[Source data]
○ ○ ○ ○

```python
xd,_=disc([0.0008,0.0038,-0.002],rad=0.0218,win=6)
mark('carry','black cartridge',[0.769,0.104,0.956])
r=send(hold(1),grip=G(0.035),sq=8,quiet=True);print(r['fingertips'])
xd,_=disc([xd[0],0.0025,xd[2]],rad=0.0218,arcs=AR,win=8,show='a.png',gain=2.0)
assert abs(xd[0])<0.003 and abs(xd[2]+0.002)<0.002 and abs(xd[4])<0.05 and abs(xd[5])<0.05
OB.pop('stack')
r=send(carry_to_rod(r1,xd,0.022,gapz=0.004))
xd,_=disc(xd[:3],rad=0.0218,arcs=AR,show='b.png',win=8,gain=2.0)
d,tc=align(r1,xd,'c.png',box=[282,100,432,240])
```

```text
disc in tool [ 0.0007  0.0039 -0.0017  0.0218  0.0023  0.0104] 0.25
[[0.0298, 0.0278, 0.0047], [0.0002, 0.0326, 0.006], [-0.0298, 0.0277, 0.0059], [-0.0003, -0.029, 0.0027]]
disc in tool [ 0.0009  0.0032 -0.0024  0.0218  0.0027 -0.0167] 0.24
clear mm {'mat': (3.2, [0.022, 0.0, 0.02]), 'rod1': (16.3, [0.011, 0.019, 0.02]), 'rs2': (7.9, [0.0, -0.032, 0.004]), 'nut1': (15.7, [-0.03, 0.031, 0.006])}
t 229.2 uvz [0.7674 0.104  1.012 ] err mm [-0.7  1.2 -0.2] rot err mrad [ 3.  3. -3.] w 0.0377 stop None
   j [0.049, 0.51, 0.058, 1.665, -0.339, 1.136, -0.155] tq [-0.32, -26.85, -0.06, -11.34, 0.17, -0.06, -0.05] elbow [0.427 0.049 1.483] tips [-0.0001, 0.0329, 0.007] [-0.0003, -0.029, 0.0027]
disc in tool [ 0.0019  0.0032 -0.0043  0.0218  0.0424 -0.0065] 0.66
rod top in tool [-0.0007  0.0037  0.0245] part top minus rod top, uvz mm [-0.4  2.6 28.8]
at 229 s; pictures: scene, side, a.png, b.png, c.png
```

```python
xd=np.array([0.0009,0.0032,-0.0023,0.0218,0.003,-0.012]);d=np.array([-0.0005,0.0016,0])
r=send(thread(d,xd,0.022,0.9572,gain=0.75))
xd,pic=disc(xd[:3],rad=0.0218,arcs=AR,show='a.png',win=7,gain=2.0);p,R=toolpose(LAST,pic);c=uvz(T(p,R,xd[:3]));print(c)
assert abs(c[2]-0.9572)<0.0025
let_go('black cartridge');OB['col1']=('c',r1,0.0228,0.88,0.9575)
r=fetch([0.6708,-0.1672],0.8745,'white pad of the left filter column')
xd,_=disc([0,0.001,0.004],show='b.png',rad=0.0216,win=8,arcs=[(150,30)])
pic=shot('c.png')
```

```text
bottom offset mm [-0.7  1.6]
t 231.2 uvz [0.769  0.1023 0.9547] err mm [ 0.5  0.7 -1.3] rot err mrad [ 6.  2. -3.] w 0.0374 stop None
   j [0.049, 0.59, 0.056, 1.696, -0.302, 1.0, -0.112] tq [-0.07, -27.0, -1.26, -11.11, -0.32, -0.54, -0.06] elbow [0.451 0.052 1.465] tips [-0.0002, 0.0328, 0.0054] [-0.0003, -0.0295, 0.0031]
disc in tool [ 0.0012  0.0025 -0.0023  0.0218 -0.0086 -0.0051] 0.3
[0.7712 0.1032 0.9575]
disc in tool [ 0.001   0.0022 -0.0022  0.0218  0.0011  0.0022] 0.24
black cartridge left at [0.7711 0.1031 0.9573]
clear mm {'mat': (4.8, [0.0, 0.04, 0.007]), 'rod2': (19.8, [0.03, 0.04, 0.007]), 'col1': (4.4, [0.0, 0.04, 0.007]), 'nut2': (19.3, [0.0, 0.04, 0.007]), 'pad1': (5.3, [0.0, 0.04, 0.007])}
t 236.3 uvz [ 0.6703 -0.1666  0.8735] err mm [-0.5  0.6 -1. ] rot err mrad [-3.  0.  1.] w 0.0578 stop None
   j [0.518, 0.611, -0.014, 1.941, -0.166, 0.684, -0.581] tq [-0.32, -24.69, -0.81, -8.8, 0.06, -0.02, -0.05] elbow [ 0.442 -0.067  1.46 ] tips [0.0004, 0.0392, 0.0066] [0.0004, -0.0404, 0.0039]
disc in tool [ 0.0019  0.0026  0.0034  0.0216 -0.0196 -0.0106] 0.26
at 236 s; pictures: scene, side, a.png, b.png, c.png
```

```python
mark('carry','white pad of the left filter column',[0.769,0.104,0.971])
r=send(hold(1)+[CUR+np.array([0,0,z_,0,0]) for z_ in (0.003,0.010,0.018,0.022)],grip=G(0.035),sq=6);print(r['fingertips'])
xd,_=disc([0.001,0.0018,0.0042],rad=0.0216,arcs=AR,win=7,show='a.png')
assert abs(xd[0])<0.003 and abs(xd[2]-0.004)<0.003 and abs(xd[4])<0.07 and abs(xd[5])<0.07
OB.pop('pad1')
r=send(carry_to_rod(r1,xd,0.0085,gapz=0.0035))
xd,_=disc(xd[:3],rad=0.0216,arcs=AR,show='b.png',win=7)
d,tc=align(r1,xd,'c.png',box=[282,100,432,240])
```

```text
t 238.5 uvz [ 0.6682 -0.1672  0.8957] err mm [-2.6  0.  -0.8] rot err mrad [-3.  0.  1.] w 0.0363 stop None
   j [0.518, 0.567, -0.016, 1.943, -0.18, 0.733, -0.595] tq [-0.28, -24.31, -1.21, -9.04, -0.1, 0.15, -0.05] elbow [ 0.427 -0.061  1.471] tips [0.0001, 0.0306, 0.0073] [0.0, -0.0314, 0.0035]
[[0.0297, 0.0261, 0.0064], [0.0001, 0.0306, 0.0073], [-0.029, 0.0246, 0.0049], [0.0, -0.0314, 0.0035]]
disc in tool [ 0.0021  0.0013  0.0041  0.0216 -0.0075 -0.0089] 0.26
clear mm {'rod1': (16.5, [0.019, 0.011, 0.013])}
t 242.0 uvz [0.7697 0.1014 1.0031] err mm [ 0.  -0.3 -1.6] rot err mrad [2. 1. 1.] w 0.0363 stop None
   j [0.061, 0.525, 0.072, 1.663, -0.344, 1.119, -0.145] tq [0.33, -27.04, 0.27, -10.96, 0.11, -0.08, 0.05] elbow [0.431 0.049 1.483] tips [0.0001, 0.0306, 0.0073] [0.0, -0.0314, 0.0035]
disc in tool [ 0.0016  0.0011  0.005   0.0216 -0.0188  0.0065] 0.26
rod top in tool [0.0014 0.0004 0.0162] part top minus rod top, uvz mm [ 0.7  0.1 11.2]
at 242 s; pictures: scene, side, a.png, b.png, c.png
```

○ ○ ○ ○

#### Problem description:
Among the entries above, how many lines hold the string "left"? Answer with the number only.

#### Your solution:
3